Changhuei Yang, professor of electrical engineering, bioengineering and medical engineering at Caltech, says that we can only sense variations in intensity when looking at light from an object, but that light actually varies not only in intensity but in its phase -- and that phase is related to the angle at which light travels. By teasing out both the intensity and the phase of the light field across low-res images, they are able to "correct for optical aberration issues that otherwise confound your ability to resolve objects well."

Because the approach does not require scanning various parts of an image -- an entire sample can be imaged all at once via these 150 separate points -- and because the system gathers all the data about the light field, it is not only a faster approach, but it could actually correct errors computationally, such as blurriness, so that clinicians do not need to rescan an image for digital pathology applications.

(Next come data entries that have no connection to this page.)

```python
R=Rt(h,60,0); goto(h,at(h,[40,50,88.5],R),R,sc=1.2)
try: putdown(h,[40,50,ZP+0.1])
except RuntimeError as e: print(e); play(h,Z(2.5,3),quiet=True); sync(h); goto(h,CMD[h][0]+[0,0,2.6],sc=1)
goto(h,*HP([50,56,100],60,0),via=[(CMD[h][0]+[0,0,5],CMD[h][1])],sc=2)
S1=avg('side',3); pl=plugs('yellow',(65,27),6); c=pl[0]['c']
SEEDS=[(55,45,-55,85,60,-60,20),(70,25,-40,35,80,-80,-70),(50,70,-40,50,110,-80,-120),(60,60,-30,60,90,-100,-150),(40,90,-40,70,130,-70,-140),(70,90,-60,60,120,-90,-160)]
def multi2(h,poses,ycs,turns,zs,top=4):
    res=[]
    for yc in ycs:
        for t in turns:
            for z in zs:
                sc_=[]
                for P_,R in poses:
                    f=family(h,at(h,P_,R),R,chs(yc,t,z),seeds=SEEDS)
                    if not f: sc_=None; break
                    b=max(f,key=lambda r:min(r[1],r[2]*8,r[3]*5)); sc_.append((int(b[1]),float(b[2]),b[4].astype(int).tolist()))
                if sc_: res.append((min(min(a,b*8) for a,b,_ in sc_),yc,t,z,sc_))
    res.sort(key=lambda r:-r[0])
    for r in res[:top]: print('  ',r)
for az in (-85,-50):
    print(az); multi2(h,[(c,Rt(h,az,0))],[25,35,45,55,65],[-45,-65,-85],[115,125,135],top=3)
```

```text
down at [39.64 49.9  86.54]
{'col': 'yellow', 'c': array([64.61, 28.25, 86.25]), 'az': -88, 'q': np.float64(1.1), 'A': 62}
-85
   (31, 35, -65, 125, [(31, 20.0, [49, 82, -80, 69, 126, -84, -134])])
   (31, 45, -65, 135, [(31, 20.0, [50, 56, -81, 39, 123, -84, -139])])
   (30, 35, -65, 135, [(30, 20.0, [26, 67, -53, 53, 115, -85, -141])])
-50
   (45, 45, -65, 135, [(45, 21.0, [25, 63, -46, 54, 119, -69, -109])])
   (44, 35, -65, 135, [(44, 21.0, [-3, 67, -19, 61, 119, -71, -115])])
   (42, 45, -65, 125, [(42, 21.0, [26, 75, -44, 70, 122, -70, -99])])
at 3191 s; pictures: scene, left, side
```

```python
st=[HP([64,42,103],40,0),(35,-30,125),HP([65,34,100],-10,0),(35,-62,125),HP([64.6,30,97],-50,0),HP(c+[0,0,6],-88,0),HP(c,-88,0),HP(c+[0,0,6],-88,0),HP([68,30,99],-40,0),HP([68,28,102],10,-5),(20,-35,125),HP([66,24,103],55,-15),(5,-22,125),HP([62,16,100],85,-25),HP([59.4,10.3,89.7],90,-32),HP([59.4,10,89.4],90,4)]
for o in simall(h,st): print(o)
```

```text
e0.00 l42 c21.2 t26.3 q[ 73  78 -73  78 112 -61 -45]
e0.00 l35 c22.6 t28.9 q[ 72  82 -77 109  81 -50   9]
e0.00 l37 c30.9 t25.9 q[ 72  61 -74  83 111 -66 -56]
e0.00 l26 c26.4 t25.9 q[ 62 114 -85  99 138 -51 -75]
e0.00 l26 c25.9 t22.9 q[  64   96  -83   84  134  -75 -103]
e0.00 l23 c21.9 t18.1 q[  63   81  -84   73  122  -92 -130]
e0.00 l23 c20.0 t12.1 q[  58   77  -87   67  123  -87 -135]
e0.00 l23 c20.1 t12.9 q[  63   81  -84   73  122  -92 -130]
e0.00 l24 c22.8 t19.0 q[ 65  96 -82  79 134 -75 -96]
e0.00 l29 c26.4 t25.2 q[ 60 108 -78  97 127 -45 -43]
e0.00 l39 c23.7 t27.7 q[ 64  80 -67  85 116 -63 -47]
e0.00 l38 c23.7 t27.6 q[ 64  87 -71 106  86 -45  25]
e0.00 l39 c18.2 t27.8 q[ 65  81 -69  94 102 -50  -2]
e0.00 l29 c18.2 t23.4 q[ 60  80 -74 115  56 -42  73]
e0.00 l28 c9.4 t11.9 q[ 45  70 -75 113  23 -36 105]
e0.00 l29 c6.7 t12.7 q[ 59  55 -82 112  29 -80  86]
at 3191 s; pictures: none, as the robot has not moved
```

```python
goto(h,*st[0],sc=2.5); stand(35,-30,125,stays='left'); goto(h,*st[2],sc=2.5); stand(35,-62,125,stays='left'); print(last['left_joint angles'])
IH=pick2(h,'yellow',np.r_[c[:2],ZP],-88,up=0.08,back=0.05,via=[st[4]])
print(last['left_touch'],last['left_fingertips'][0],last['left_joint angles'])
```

"One big advantage of this new approach is the hardware compatibility," Zheng added. "You only need to add an LED array to an existing microscope. No other hardware modification is needed. The rest of the job is done by the computer."

The researchers figure their system could have many applications in anything from digital pathology to forensic photography, and that it could even extend to other imaging techniques, such as X-ray and electron microscopy.